Two down, one to go. The four of us grow silent, awaiting my mom’s verdict. I look at her, and see her surveying Logan carefully, and it finally dawns on me where her resistance is coming from.

This moment is really hard for her. She’s never had to let me go before, never had to give my hand over to someone else, never, ever been replaced as my number one person. Although it was never spoken about, there was no danger of this ever happening with Jerry, not even when we moved to Paris together. I was always hers, and it was always just the two of us, ever since my father died. That’s changing. It’s already changed for me, but now I’ve sprung this on her and she’s trying hard to play catch up.

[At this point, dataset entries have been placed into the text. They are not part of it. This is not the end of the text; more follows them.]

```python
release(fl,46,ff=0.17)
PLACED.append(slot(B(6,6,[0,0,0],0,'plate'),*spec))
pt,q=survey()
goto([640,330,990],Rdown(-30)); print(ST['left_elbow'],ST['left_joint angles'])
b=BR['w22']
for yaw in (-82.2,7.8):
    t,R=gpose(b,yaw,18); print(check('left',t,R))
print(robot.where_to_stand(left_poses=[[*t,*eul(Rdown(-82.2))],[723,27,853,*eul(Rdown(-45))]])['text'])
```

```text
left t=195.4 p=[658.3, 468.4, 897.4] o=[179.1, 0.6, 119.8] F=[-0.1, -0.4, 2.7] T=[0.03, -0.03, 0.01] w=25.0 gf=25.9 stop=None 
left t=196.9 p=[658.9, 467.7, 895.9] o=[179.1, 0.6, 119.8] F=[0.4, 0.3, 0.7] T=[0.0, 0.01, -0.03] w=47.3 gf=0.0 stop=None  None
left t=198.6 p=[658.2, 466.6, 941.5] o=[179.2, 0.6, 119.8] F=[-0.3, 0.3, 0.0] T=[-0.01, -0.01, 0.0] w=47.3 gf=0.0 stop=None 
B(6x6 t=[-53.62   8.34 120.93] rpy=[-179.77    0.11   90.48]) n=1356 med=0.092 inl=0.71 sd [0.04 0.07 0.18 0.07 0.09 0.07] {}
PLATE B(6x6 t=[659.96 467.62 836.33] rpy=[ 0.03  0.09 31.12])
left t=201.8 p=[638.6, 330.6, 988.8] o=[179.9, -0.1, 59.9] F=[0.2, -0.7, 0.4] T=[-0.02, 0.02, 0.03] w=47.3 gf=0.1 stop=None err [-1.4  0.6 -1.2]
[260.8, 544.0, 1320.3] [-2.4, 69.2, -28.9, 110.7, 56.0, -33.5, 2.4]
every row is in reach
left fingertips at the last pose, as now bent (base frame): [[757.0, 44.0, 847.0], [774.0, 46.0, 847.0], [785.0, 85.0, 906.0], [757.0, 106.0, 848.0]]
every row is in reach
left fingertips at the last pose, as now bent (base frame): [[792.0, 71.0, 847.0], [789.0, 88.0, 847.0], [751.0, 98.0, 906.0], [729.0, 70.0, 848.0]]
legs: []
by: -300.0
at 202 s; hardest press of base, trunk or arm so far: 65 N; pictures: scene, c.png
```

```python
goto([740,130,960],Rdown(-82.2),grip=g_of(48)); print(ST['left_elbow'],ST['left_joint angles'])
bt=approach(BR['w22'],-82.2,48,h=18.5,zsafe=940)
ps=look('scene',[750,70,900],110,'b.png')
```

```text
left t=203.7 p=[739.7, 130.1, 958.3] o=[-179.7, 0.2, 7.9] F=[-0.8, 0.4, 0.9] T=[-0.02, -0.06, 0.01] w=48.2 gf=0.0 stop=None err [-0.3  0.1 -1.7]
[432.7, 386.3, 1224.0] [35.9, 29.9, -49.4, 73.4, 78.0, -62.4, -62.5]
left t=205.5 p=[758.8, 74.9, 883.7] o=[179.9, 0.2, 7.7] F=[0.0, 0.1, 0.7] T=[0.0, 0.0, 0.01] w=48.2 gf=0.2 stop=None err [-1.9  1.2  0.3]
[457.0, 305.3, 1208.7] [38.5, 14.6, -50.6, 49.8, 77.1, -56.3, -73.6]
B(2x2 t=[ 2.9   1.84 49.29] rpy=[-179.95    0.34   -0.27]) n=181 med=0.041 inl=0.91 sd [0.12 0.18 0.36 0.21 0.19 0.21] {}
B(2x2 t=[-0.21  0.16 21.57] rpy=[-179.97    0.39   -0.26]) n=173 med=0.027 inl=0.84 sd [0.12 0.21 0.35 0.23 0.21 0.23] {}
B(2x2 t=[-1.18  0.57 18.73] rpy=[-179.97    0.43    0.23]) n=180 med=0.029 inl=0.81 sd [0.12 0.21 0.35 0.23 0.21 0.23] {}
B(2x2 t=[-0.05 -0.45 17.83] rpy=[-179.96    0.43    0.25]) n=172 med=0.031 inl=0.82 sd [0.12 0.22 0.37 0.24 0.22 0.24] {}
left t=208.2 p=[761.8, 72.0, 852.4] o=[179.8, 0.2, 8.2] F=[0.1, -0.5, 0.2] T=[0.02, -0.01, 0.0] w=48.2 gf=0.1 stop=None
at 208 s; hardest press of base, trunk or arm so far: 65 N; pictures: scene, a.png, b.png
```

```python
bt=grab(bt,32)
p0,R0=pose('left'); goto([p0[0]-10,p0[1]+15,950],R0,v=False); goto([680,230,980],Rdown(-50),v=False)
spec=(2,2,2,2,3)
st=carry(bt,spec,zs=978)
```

“Mom, I’m sorry that—” I start, but she holds up a hand to silence me.

Getting to her feet, she walks over to me and takes both of my hands in her own. “Sweetheart,” she starts, “when you’re used to living with a closed heart it’s not easy to open it. My protectiveness of you comes because I’ve felt pain, and loss, and anger at the hands of love,” she explains, “but I’ve never, not one single time, felt brave.” She then smiles at me, and I know good news is coming. “You are my inspiration, Gemima,” she tells me meaningfully. “I’m so proud of you for opening your heart, especially after your dick of an ex boyfriend,” she says, making me laugh out loud. “And Logan,” she releases my hands and moves to stand before him, “you might just single-handedly restore my faith in the concept of marriage. Look after her, always.”

“Always,” he promises her.

She looks at me once more. “You don’t need my blessing, but you have it anyway.”

I lunge at her, throwing my arms around her neck and hugging her tightly. I can’t explain why this moment feels like a moment of separation, but it does. We’re two fully grown adults for goodness’ sake, and yet it’s as though our parents are releasing us and sending us off to begin our journey, our own life.